Licenziato 3 volte in 4 mesi: un caso ravennate "demolisce" la riforma Fornero

E’ incostituzionale il passaggio della riforma Fornero nel quale si stabilisce che in caso di licenziamento ingiusto, cioè basato su fatti insussistenti, il giudice sia tenuto ad accertare che appunto l’insussistenza sia “manifesta”. E’ questo il fulcro della sentenza della Corte Costituzionale che rende giustizia all’articolo 18 dello Statuto dei Lavoratori “demolendo” parte della legge Fornero relativa ai casi di licenziamento per ragioni economiche, produttive e organizzative. Le motivazioni, vergate dalla vice presidente Silvana Sciarra, sono state depositate ieri, e rappresentano una sentenza storica, arrivata grazie a un impulso ravennate. A sollevare la questione di legittimità costituzionale della riforma che prende il nome dell’ex ministro del Lavoro, era stato il 7 febbraio dell’anno scorso il giudice Dario Bernardi. La sua ordinanza è stata ritenuta fondata dal palazzo della Consulta, che ora ha depositato le motivazioni.

Il caso: licenziato 3 volte

A fornire lo spunto per l’ordinanza del giudice Bernardi era stata una singolare causa di lavoro. La vicenda riguardava un dipendente assunto da 17 anni dalla Alfa Europe, azienda del polo chimico a nord della città.

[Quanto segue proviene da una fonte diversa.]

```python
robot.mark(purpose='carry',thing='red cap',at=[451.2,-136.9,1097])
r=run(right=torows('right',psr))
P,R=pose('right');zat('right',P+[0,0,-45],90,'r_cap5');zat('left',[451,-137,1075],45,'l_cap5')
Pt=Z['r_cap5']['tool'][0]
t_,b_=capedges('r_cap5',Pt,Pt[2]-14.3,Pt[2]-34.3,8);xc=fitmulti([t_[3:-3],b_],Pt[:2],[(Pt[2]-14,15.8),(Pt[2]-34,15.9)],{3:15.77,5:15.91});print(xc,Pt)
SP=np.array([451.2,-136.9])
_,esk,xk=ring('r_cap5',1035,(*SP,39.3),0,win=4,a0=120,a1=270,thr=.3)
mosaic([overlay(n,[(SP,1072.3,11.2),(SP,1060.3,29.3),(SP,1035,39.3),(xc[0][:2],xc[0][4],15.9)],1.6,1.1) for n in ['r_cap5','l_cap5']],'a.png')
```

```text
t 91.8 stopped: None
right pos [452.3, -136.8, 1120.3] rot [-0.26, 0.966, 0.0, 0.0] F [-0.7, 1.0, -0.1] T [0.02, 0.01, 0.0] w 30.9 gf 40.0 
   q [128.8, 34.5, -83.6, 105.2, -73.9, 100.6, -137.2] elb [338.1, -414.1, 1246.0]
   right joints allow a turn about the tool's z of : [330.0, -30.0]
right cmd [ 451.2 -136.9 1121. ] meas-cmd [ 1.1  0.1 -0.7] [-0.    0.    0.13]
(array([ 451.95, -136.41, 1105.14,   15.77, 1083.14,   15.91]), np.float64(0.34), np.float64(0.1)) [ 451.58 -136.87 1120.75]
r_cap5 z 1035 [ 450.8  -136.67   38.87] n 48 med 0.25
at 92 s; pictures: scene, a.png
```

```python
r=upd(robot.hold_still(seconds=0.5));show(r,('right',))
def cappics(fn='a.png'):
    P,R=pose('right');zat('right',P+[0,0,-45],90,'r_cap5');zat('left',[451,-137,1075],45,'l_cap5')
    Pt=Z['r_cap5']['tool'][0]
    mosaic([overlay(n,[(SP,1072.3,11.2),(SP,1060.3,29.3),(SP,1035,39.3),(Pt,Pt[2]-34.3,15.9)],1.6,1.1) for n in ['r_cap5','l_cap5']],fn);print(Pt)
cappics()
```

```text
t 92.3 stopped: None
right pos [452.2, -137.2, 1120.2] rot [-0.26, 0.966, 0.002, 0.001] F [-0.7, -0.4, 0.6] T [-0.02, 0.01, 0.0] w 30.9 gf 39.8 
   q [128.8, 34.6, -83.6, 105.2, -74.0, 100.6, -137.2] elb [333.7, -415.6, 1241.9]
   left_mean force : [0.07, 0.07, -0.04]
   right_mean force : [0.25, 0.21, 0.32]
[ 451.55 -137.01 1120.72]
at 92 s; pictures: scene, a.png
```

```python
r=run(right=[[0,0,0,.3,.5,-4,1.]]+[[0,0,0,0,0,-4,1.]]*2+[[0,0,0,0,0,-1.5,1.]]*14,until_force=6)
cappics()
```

In appena quattro mesi era stato licenziato tre volte con tre diverse motivazioni, tutte ritenute insussistenti dal tribunale. La prima, per “giusta causa” riguardava un presunto furto, contestato nel 2018. Nemmeno un mese più tardi era arrivato anche il secondo licenziamento, questa volta per “giustificato motivo oggettivo”: l’azienda aveva sostenuto che per affrontare il periodo di crisi aveva dovuto eliminare il suo ruolo. Ragioni economiche, dunque. Infine, a febbraio, era arrivata l’ultima lettera, addebitandogli un presunto accesso abusivo a sistemi informatici aziendali. Ancora giusta causa. La battaglia legale – intrapresa dal lavoratore con l’avvocato Federica Moschini – aveva portato il giudice a stabilire come il dipendente fosse «tanto sgradito da essere licenziato», annullando i tre provvedimenti, disponendo l’immediato reintegro, il risarcimento dei danni, e pure accusando il datore di lavoro di falsa testimonianza.

Il ricorso e l’ordinanza

Su quella sentenza aveva presentato reclamo il legale della Alfa Europe. Da qui lo spunto che ha portato il magistrato ravennate a sollevare la questione alla Corte costituzionale, dubitando della legittimità della legge Fornero laddove stabilisce che in caso di licenziamento economico il giudice “possa” e non “debba” applicare la tutela prevista dall’articolo 18, cioè disporre il reintegro. In altre parole, ha rimarcato il magistrato, il margine di discrezione lasciato al giudice viola l’articolo 3 della Costituzione, laddove viene garantito lo stesso trattamento per situazioni analoghe, ossia i casi infondati di licenziamento per giusta causa e per giustificato motivo oggettivo. Aveva inoltre evidenziato come non ci fosse «alcun fondamento logico-giuridico» nell’assegnare al lavoratore il compito di dimostrare l’insussistenza manifesta, «con inversione dell’onere della prova». Il legislatore, in definitiva, avrebbe delineato un assetto «marcatamente ed ingiustificatamente sbilanciato in favore del datore di lavoro e, di contro, ingiustificatamente penalizzante per il lavoratore».

La sentenza

Ed ecco il nocciolo della motivazione. Innanzitutto, ravvisa la Corte Costituzionale, «il requisito della manifesta insussistenza è indeterminato». Si presta pertanto «a incertezze applicative, con conseguenti disparità di trattamento». Inoltre, prosegue, la «sussistenza di un fatto è nozione difficile da graduare». Ora la decisione presa dai giudici romani avrà effetto su tutti i processi che riguardano i lavoratori assunti fino al 6 marzo 2015, giorno precedente all’entrata in vigore del Jobs Act.